Nos delitos definidos no caput e no § 1º deste artigo, as penas poderão ser reduzidas de um sexto a dois terços, vedada a conversão em penas restritivas de direitos, desde que o agente seja primário, de bons antecedentes, não se dedique às atividades criminosas nem integre organização criminosa.

Assim sendo, é fácil observar que o réu não preenche tais requisitos, pois, foi preso em flagrante transportando grande quantidade de droga (75 kg de maconha) e, existe notícia nos autos (fl. 05), de que o réu já havia transportado maconha para Maringá por cerca de 10 vezes, o que indica que fazia parte de uma organização criminosa e faz do crime o seu meio de vida, ou seja, se dedica às atividades criminosas.
Além disso, os documentos de fls. 43/44 e 56 demonstra que não é primário e muito menos possui bons antecedentes, eis que já foi condenado anteriormente por sentença transitada em julgado, inclusive pela prática do crime de tráfico de drogas previsto no artigo 12 da antiga Lei de Tóxicos (Lei 6.368/76).

Nesse sentido:

APELAÇÃO CRIMINAL. TRÁFICO DE ENTORPECENTES. ART. 33, CAPUT DA LEI Nº 11.343/06. ACERVO PROBATÓRIO SEGURO A ATESTAR A RESPONSABILIDADE PENAL DO ACUSADO PELO DELITO DE TRÁFICO DE SUBSTÂNCIA ENTORPECENTE. MODIFICAÇÃO DA PENA DE MULTA IMPOSTA. IMPOSSIBILIDADE. MATÉRIA AFETA AO JUÍZO DA EXECUÇÃO. APELO NÃO CONHECIDO, NESTE TOCANTE. APLICAÇÃO DA CAUSA ESPECIAL DE DIMINUIÇÃO PREVISTA NO ART. 33, § 4º, DA LEI 11.343/06. INAPLICABILIDADE. "ATIVIDADE CRIMINOSA". TRAFICANTE HABITUAL. COMPROVAÇÃO. DECISÃO A QUO ESCORREITA. RECURSO PARCIALMENTE CONHECIDO E, NESTA EXTENSÃO, DESPROVIDO.(TJPR - 5ª Câmara Criminal - rel.
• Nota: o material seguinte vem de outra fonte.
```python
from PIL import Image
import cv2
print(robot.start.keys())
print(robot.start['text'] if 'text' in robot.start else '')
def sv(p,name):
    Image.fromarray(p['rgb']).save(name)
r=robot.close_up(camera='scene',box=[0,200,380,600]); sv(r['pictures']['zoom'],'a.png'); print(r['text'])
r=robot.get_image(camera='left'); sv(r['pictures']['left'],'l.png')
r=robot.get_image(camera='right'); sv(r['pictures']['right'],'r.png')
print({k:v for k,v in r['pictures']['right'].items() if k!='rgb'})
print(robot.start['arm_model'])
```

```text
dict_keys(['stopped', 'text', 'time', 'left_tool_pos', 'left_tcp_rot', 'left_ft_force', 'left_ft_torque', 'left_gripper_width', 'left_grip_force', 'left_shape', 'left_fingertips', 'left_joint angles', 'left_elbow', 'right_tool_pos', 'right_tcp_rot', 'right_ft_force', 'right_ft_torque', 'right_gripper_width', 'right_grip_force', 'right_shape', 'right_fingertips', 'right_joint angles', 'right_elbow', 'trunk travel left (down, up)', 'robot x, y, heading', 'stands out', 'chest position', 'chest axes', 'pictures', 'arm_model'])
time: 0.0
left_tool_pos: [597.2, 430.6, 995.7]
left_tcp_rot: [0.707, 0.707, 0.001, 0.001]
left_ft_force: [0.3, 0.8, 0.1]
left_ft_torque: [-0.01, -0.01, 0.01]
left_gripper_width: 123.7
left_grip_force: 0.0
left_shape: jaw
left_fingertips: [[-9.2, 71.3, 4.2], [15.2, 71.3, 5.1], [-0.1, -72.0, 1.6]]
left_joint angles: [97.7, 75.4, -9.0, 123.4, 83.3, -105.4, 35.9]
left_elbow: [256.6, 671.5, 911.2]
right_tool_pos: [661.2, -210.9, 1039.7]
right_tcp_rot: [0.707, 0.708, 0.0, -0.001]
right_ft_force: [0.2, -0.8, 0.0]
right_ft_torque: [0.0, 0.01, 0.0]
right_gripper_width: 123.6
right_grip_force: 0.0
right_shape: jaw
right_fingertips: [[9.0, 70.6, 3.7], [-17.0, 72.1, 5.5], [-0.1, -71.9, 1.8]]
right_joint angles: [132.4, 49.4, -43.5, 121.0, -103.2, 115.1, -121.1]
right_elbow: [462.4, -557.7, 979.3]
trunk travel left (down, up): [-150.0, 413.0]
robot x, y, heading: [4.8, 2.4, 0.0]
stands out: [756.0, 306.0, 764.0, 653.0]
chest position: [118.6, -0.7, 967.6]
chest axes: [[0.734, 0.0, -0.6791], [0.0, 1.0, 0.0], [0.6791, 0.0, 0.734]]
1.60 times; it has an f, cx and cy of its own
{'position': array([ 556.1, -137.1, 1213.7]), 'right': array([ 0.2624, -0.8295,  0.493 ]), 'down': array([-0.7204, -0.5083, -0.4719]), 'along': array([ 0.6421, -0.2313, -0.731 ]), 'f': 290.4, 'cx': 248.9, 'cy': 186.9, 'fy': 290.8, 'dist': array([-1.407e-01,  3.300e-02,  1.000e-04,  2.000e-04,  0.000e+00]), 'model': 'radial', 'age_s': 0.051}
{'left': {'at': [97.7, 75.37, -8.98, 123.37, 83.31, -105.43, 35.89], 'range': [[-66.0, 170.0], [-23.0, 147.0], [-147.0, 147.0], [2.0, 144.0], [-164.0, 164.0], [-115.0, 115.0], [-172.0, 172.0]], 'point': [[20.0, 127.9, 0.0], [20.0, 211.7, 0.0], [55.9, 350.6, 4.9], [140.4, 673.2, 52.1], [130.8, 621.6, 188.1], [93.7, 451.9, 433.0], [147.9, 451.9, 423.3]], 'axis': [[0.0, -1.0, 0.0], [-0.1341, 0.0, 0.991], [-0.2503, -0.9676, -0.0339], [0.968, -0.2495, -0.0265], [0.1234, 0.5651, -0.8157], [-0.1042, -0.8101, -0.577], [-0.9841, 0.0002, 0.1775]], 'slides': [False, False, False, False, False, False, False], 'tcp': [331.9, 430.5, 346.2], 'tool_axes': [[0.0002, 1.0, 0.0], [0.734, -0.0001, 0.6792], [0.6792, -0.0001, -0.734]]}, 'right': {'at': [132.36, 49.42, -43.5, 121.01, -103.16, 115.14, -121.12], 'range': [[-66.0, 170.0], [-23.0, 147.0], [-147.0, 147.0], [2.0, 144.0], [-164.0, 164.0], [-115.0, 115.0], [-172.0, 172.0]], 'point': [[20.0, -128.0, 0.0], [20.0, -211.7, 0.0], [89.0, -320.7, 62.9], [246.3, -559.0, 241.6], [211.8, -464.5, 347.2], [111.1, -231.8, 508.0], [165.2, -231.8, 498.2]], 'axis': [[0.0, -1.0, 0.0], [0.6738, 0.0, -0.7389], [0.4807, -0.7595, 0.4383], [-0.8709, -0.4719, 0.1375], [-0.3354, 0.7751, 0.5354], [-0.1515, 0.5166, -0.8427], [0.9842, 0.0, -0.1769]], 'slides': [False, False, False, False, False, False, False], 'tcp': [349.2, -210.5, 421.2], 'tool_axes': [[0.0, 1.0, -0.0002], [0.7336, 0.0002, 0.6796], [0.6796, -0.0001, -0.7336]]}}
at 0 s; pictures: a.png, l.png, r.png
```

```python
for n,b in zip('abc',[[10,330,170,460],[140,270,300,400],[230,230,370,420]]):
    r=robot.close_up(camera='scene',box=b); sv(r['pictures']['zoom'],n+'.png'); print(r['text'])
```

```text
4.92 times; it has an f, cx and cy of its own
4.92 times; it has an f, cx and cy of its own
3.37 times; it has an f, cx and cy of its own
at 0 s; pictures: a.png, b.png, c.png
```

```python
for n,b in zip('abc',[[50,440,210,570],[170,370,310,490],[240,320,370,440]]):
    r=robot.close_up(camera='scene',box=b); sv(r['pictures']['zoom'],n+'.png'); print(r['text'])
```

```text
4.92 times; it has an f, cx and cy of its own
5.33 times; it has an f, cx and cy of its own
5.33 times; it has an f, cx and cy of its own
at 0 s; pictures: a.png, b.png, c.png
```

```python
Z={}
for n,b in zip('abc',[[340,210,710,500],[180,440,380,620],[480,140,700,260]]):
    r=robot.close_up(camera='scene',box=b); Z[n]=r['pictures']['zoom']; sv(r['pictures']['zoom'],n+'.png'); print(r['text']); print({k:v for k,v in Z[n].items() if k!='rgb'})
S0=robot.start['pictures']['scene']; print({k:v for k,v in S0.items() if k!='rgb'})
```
Maria José de Toledo Marcondes Teixeira - nº ac. 6730 - julgamento: 17/04/2008).(grifo nosso).

grifo nosso).condes ada pretensa, nflagrante realizando transporte de 75 Kg de maconha
Portanto, voto pelo não provimento do recurso. III - DECISÃO:

Diante do exposto, acordam os Desembargadores da 4ª Câmara Criminal do Tribunal de Justiça do Estado do Paraná, por unanimidade de votos, em negar provimento ao recurso interposto.
Participaram da sessão e acompanharam o voto do Relator os Excelentíssimos Senhores Desembargadores ANTONIO MARTELOZZO e Juiz Conv. ANTÔNIO LOYOLA VIEIRA.

Curitiba, 04 de setembro de 2008.


Juiz Conv. TITO CAMPOS DE PAULA
Relator


1 Em substituição ao Des. Ronald Juarez Moro.


Não vale como certidão ou intimação.